Every now and then I get the question: why does Unitrends charge $0.25/GB/month  for its cloud service when I can buy cloud storage for less than that from Google, AWS, Azure, and other cloud services?  It’s a great question – with a pretty simple and compelling answer.

Google, AWS, and Azure all sell inexpensive cloud based storage for a series of fees based on combinations (depending upon the vendor) of input, output, storage used, compute used (if any), and other factors.  For that, you get to push your local data through your WAN via a RESTful protocol to a series of “buckets” of cloud storage.  When you need your data, you need to pull data back from those “buckets” of cloud storage via a RESTful protocol through your WAN back to your local data.

Depending upon the on-premise to cloud software used, you have various amounts of what is called WO/WA(WAN Optimization / WAN Acceleration) that is going on.  The best possible WAN optimization and acceleration occurs when you have computation going on at the source (your on-premise appliance) and at the target (the replication target.)

Pretty technical, huh?  Let’s simplify. The primary reason for the difference in cost is the difference in functionality.  A cloud service allows the transfer of backup data from your on-premise device to a location in the cloud.  When you need that data, you’re going to be at the mercy of the WAN bandwidth between where you’re recovering that data and where it is stored on some server within the cloud.  For those cloud providers that offer physical shipment of your data to you (which is the fastest way to transfer a few terabytes typically), the SLAs (Service Level Agreements) of the cloud providers are “flexible” – which is a nice way of saying that they aren’t guaranteed.  In addition, there are different policies by different cloud vendors regarding things like seeding – or putting terabytes of data into the cloud quickly using physical media rather than waiting weeks or even months for the first backup to be replicated into the cloud.
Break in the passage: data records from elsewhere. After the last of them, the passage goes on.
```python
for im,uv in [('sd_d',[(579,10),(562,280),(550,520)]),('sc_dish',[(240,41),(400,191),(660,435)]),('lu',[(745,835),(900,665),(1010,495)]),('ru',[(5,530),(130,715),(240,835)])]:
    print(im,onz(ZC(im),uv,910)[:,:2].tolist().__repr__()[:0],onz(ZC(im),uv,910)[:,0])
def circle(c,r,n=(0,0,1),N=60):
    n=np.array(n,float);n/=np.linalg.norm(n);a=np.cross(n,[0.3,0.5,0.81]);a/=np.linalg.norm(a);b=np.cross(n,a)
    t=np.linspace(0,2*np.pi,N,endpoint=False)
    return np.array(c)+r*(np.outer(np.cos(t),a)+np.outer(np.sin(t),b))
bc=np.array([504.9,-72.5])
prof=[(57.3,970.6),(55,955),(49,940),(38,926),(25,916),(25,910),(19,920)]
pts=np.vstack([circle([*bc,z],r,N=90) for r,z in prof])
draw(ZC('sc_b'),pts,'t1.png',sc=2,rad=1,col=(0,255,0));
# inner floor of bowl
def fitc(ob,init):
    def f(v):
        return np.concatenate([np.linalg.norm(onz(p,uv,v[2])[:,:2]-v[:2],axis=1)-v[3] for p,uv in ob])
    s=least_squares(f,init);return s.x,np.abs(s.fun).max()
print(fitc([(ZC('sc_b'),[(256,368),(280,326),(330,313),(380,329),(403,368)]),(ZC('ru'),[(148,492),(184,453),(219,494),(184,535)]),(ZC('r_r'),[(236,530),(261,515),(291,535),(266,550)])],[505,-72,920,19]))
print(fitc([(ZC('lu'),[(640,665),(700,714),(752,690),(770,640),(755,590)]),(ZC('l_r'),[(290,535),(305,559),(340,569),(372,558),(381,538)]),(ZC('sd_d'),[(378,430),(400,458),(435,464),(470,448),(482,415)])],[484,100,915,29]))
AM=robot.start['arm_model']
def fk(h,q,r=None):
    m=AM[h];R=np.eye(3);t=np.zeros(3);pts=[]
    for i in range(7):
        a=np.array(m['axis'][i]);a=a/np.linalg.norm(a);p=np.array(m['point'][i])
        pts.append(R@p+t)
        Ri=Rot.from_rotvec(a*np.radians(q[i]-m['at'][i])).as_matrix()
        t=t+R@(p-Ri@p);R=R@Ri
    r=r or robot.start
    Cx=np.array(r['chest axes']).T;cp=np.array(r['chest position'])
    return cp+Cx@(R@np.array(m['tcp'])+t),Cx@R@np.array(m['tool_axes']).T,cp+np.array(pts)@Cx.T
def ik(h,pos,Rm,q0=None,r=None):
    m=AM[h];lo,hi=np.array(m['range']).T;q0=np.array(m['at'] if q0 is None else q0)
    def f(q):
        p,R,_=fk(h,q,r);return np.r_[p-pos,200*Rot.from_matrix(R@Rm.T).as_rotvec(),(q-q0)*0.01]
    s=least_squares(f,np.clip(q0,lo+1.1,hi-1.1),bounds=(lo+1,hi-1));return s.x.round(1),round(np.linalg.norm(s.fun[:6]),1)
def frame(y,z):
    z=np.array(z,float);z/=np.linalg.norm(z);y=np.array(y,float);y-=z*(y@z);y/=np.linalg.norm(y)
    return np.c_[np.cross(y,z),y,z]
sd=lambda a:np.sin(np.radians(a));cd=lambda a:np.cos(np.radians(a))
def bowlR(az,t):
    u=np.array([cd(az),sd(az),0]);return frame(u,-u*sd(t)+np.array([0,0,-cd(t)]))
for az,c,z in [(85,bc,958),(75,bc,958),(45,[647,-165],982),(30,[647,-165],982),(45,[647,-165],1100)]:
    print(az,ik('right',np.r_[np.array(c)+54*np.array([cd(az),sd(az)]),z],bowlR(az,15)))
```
The Unitrends cloud has very strict SLAs and coupled with our support offerings enables you to receive a fully loaded new appliance very quickly.  It also handles both source-level and replication target-level deduplication to optimize WAN bandwidth as much as possible and to reduce the storage load – in other words, you’re getting not just storage but compute in our cloud.

With all of this said, here’s the way to get some of the cheapest possible cloud storage with Unitrends.  Sign up for a Dropbox business account, which is $795 per year for unlimited storage (because you only need one user on the account.)  Set up a computer with a NAS share, install Dropbox and point it to the NAS share, archive to the mounted NAS share from the Unitrends appliance using our D2D2D (Disk-to-Disk-to-Disk) archiving functionality, and let Dropbox replicate that to the Dropbox cloud.

This gives you two things: Fast archive recovery from the local Dropbox-based computer with the NAS, and your backup archives put into the cloud at a ridiculously low price.  How low a price?  If I’m backing up 5TB a year, I’m doing so at a price of less than 1.4 cents/terabyte; 10TB is at a price of less than 0.7 cents/terabyte.

This works with any integrated cloud storage provider that allows sufficient file size to handle tertiary backups.  The negative is of course that your WAN bandwidth isn’t as optimized as it would be for another solution.  And if you lose your local premise, it’s going to take a long time to recover that data (depending upon your WAN bandwidth.)

Let us know if you know of other tips and tricks for “absolutely lowest cost cloud storage without regard for RTO (Recovery Time Objective) or RPO (Recovery Point Objective.)”


  1. What if I don’t plan to recover anything at all and want to store something for compliance reasons, would unitrends be open to integrate with storage systems like amazon’s glacier and provide us with an archive service at 1c/G?

    1. Kamsey: Great question! We integrate with those services today via the AWS Cloud Gateway and our archiving functionality. In the future, we’ll also provide REST API compliance for your direct management of this. One note on economics – because we run into this all the time. Remember that $0.01/GB/month is $120/year and that Glacier is a back-end to S3 and other charges apply and that you’ll need to manage the S3/Glacier archiving yourself. Also note that the integrated cloud gateway aspect is an add-on cost as well. One reason some folks are using Dropbox, which is an interface to S3 as well (which I’m sure you know) is that at $795 for unlimited per year you don’t have to become aware of some of this detail.

      1. What happens to your ability to recover the “Dropboxed” data if the PC or the NAS fail? So you put a new PC in place and a new NAS and then re-connect to the dropbox account and syncronize. But will Unitrends recognize the archived data as legitimate and be able to recover from that dataset, the same way that it would if the PC and NAS had not failed?